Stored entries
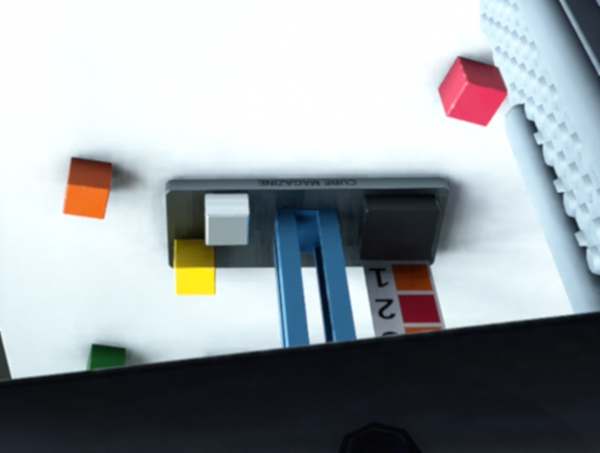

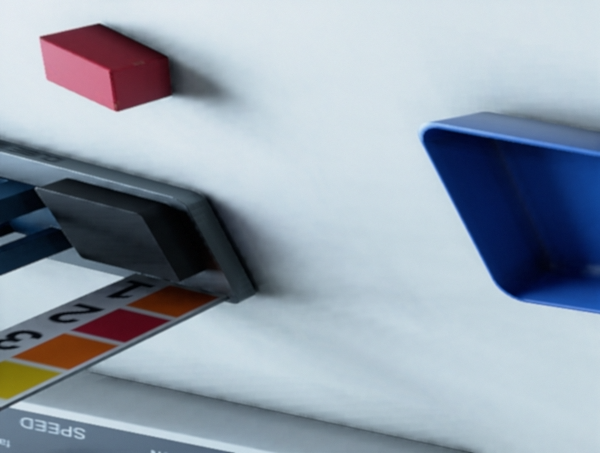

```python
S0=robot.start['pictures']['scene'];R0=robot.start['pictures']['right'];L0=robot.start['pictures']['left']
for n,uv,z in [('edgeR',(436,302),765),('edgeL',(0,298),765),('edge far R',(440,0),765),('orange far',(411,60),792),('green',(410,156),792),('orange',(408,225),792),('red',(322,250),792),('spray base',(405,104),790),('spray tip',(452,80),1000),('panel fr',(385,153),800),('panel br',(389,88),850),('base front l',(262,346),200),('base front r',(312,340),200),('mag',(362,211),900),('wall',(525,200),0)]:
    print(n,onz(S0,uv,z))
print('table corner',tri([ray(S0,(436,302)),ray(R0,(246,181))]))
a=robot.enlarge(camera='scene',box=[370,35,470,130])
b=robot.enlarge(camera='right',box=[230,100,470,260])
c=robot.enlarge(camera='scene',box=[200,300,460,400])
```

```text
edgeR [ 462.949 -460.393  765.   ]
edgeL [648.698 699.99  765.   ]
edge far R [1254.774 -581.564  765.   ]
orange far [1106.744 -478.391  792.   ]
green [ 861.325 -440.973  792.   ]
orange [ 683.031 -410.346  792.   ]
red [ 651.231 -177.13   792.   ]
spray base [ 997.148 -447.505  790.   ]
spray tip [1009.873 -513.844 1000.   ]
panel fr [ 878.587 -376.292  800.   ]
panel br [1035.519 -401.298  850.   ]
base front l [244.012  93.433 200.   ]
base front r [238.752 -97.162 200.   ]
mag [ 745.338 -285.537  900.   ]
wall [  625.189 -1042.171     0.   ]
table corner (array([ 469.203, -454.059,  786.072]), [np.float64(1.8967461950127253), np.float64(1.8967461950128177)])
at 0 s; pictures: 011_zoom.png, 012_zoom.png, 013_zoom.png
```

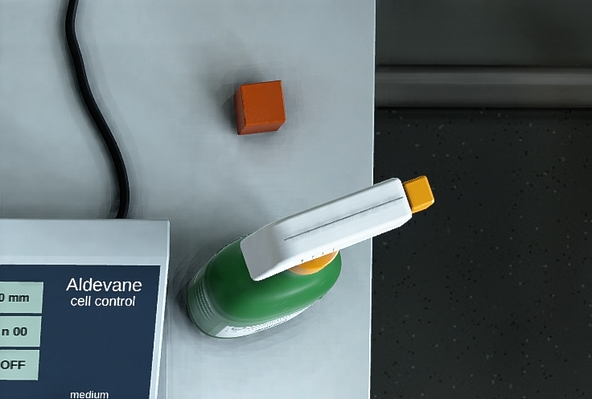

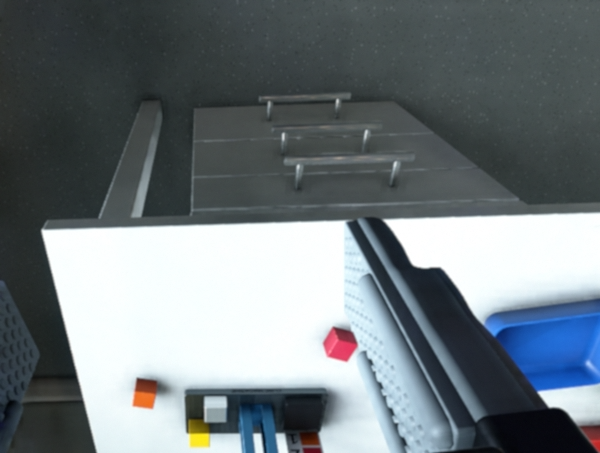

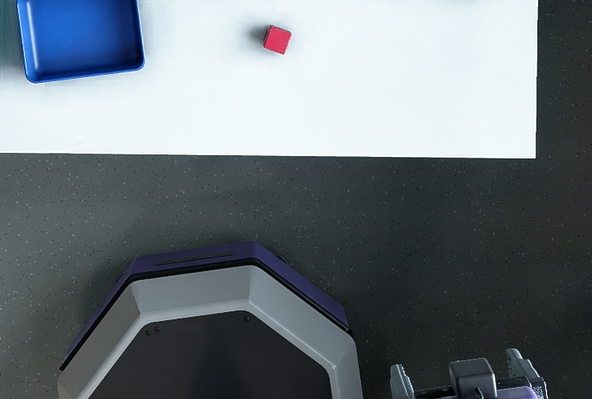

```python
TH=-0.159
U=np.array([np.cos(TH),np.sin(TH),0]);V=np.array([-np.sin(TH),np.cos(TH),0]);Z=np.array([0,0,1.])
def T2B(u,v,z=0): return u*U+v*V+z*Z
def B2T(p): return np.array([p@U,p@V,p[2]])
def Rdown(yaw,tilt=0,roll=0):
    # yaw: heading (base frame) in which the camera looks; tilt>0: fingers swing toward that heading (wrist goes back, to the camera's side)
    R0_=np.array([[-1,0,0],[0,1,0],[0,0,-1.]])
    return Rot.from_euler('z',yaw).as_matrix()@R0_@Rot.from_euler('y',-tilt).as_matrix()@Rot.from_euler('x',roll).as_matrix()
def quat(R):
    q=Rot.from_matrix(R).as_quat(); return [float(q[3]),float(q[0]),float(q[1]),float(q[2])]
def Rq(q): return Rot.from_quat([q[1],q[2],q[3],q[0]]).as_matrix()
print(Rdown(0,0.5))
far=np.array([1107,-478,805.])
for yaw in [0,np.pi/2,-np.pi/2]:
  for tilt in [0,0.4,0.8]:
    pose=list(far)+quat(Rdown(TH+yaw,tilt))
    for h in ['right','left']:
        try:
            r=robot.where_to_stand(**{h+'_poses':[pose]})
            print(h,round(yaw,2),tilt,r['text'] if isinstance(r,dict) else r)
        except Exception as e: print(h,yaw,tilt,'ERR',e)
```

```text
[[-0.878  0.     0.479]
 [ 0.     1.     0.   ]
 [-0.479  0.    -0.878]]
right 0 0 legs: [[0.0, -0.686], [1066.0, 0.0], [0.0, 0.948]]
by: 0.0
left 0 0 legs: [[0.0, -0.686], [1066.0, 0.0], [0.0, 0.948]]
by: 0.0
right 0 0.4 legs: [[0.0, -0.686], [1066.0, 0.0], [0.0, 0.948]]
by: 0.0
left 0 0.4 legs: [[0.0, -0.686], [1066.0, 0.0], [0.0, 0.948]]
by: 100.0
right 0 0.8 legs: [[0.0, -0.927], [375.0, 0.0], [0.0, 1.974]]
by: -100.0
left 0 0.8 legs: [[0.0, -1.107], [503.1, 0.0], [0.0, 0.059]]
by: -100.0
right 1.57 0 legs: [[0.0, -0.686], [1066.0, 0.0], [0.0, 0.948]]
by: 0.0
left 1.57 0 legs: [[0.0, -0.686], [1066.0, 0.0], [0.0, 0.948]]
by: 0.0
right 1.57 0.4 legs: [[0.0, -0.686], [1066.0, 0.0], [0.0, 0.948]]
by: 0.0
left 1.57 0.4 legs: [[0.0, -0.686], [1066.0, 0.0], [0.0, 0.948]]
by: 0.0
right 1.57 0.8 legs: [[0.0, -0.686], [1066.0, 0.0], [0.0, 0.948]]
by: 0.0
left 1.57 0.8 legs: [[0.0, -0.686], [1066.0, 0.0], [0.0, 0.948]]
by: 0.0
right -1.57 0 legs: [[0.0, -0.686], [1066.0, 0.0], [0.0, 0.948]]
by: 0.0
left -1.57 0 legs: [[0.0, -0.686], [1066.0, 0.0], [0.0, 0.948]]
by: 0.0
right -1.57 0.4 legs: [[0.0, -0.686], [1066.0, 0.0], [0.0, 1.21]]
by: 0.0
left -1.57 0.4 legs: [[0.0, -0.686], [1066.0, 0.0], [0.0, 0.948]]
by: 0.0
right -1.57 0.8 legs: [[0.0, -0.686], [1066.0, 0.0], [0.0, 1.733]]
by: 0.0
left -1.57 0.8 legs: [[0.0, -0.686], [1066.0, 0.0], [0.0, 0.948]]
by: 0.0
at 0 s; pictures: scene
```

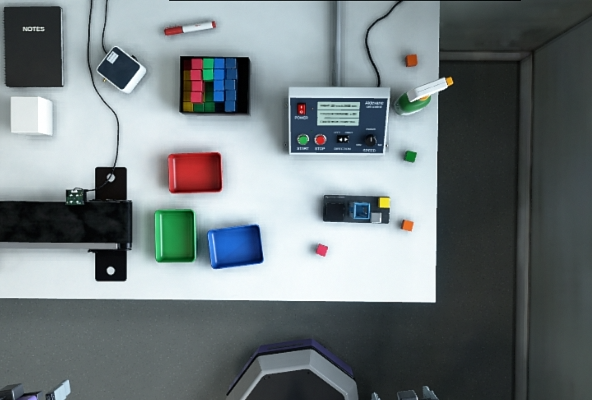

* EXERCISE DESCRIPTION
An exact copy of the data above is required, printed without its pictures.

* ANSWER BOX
```python
S0=robot.start['pictures']['scene'];R0=robot.start['pictures']['right'];L0=robot.start['pictures']['left']
for n,uv,z in [('edgeR',(436,302),765),('edgeL',(0,298),765),('edge far R',(440,0),765),('orange far',(411,60),792),('green',(410,156),792),('orange',(408,225),792),('red',(322,250),792),('spray base',(405,104),790),('spray tip',(452,80),1000),('panel fr',(385,153),800),('panel br',(389,88),850),('base front l',(262,346),200),('base front r',(312,340),200),('mag',(362,211),900),('wall',(525,200),0)]:
    print(n,onz(S0,uv,z))
print('table corner',tri([ray(S0,(436,302)),ray(R0,(246,181))]))
a=robot.enlarge(camera='scene',box=[370,35,470,130])
b=robot.enlarge(camera='right',box=[230,100,470,260])
c=robot.enlarge(camera='scene',box=[200,300,460,400])
```

```text
edgeR [ 462.949 -460.393  765.   ]
edgeL [648.698 699.99  765.   ]
edge far R [1254.774 -581.564  765.   ]
orange far [1106.744 -478.391  792.   ]
green [ 861.325 -440.973  792.   ]
orange [ 683.031 -410.346  792.   ]
red [ 651.231 -177.13   792.   ]
spray base [ 997.148 -447.505  790.   ]
spray tip [1009.873 -513.844 1000.   ]
panel fr [ 878.587 -376.292  800.   ]
panel br [1035.519 -401.298  850.   ]
base front l [244.012  93.433 200.   ]
base front r [238.752 -97.162 200.   ]
mag [ 745.338 -285.537  900.   ]
wall [  625.189 -1042.171     0.   ]
table corner (array([ 469.203, -454.059,  786.072]), [np.float64(1.8967461950127253), np.float64(1.8967461950128177)])
at 0 s; pictures: 011_zoom.png, 012_zoom.png, 013_zoom.png
```




```python
TH=-0.159
U=np.array([np.cos(TH),np.sin(TH),0]);V=np.array([-np.sin(TH),np.cos(TH),0]);Z=np.array([0,0,1.])
def T2B(u,v,z=0): return u*U+v*V+z*Z
def B2T(p): return np.array([p@U,p@V,p[2]])
def Rdown(yaw,tilt=0,roll=0):
    # yaw: heading (base frame) in which the camera looks; tilt>0: fingers swing toward that heading (wrist goes back, to the camera's side)
    R0_=np.array([[-1,0,0],[0,1,0],[0,0,-1.]])
    return Rot.from_euler('z',yaw).as_matrix()@R0_@Rot.from_euler('y',-tilt).as_matrix()@Rot.from_euler('x',roll).as_matrix()
def quat(R):
    q=Rot.from_matrix(R).as_quat(); return [float(q[3]),float(q[0]),float(q[1]),float(q[2])]
def Rq(q): return Rot.from_quat([q[1],q[2],q[3],q[0]]).as_matrix()
print(Rdown(0,0.5))
far=np.array([1107,-478,805.])
for yaw in [0,np.pi/2,-np.pi/2]:
  for tilt in [0,0.4,0.8]:
    pose=list(far)+quat(Rdown(TH+yaw,tilt))
    for h in ['right','left']:
        try:
            r=robot.where_to_stand(**{h+'_poses':[pose]})
            print(h,round(yaw,2),tilt,r['text'] if isinstance(r,dict) else r)
        except Exception as e: print(h,yaw,tilt,'ERR',e)
```

```text
[[-0.878  0.     0.479]
 [ 0.     1.     0.   ]
 [-0.479  0.    -0.878]]
right 0 0 legs: [[0.0, -0.686], [1066.0, 0.0], [0.0, 0.948]]
by: 0.0
left 0 0 legs: [[0.0, -0.686], [1066.0, 0.0], [0.0, 0.948]]
by: 0.0
right 0 0.4 legs: [[0.0, -0.686], [1066.0, 0.0], [0.0, 0.948]]
by: 0.0
left 0 0.4 legs: [[0.0, -0.686], [1066.0, 0.0], [0.0, 0.948]]
by: 100.0
right 0 0.8 legs: [[0.0, -0.927], [375.0, 0.0], [0.0, 1.974]]
by: -100.0
left 0 0.8 legs: [[0.0, -1.107], [503.1, 0.0], [0.0, 0.059]]
by: -100.0
right 1.57 0 legs: [[0.0, -0.686], [1066.0, 0.0], [0.0, 0.948]]
by: 0.0
left 1.57 0 legs: [[0.0, -0.686], [1066.0, 0.0], [0.0, 0.948]]
by: 0.0
right 1.57 0.4 legs: [[0.0, -0.686], [1066.0, 0.0], [0.0, 0.948]]
by: 0.0
left 1.57 0.4 legs: [[0.0, -0.686], [1066.0, 0.0], [0.0, 0.948]]
by: 0.0
right 1.57 0.8 legs: [[0.0, -0.686], [1066.0, 0.0], [0.0, 0.948]]
by: 0.0
left 1.57 0.8 legs: [[0.0, -0.686], [1066.0, 0.0], [0.0, 0.948]]
by: 0.0
right -1.57 0 legs: [[0.0, -0.686], [1066.0, 0.0], [0.0, 0.948]]
by: 0.0
left -1.57 0 legs: [[0.0, -0.686], [1066.0, 0.0], [0.0, 0.948]]
by: 0.0
right -1.57 0.4 legs: [[0.0, -0.686], [1066.0, 0.0], [0.0, 1.21]]
by: 0.0
left -1.57 0.4 legs: [[0.0, -0.686], [1066.0, 0.0], [0.0, 0.948]]
by: 0.0
right -1.57 0.8 legs: [[0.0, -0.686], [1066.0, 0.0], [0.0, 1.733]]
by: 0.0
left -1.57 0.8 legs: [[0.0, -0.686], [1066.0, 0.0], [0.0, 0.948]]
by: 0.0
at 0 s; pictures: scene
```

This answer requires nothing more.